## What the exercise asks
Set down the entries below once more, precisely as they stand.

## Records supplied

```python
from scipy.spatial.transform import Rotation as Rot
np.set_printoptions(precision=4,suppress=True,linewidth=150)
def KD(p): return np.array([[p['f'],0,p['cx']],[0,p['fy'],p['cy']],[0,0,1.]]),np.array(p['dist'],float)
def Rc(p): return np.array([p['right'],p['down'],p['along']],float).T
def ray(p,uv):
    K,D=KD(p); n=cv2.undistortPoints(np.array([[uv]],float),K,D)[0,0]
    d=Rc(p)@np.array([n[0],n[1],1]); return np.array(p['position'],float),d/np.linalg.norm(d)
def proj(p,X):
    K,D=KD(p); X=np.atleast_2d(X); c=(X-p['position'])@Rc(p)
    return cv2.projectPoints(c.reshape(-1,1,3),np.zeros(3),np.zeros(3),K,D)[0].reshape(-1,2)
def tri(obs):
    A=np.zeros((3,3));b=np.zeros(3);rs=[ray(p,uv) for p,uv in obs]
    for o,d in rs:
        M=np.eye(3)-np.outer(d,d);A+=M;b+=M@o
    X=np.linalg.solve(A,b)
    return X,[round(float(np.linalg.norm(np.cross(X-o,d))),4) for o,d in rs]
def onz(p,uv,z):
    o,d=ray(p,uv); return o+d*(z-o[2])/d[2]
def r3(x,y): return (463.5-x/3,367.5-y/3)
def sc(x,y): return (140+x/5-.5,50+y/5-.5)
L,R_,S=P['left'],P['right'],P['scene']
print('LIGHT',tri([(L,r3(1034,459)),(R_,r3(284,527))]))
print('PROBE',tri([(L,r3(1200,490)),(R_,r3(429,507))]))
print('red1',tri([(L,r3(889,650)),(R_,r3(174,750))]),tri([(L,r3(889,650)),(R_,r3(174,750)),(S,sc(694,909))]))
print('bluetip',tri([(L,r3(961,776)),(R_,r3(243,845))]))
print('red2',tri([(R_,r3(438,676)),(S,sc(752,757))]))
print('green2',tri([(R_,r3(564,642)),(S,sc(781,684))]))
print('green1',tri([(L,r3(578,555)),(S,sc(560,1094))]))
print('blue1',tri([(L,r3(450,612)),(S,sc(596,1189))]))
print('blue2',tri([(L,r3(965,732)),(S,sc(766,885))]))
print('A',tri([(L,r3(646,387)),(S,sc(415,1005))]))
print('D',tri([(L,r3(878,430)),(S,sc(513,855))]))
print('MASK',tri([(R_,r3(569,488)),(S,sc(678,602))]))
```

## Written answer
```python
from scipy.spatial.transform import Rotation as Rot
np.set_printoptions(precision=4,suppress=True,linewidth=150)
def KD(p): return np.array([[p['f'],0,p['cx']],[0,p['fy'],p['cy']],[0,0,1.]]),np.array(p['dist'],float)
def Rc(p): return np.array([p['right'],p['down'],p['along']],float).T
def ray(p,uv):
    K,D=KD(p); n=cv2.undistortPoints(np.array([[uv]],float),K,D)[0,0]
    d=Rc(p)@np.array([n[0],n[1],1]); return np.array(p['position'],float),d/np.linalg.norm(d)
def proj(p,X):
    K,D=KD(p); X=np.atleast_2d(X); c=(X-p['position'])@Rc(p)
    return cv2.projectPoints(c.reshape(-1,1,3),np.zeros(3),np.zeros(3),K,D)[0].reshape(-1,2)
def tri(obs):
    A=np.zeros((3,3));b=np.zeros(3);rs=[ray(p,uv) for p,uv in obs]
    for o,d in rs:
        M=np.eye(3)-np.outer(d,d);A+=M;b+=M@o
    X=np.linalg.solve(A,b)
    return X,[round(float(np.linalg.norm(np.cross(X-o,d))),4) for o,d in rs]
def onz(p,uv,z):
    o,d=ray(p,uv); return o+d*(z-o[2])/d[2]
def r3(x,y): return (463.5-x/3,367.5-y/3)
def sc(x,y): return (140+x/5-.5,50+y/5-.5)
L,R_,S=P['left'],P['right'],P['scene']
print('LIGHT',tri([(L,r3(1034,459)),(R_,r3(284,527))]))
print('PROBE',tri([(L,r3(1200,490)),(R_,r3(429,507))]))
print('red1',tri([(L,r3(889,650)),(R_,r3(174,750))]),tri([(L,r3(889,650)),(R_,r3(174,750)),(S,sc(694,909))]))
print('bluetip',tri([(L,r3(961,776)),(R_,r3(243,845))]))
print('red2',tri([(R_,r3(438,676)),(S,sc(752,757))]))
print('green2',tri([(R_,r3(564,642)),(S,sc(781,684))]))
print('green1',tri([(L,r3(578,555)),(S,sc(560,1094))]))
print('blue1',tri([(L,r3(450,612)),(S,sc(596,1189))]))
print('blue2',tri([(L,r3(965,732)),(S,sc(766,885))]))
print('A',tri([(L,r3(646,387)),(S,sc(415,1005))]))
print('D',tri([(L,r3(878,430)),(S,sc(513,855))]))
print('MASK',tri([(R_,r3(569,488)),(S,sc(678,602))]))
```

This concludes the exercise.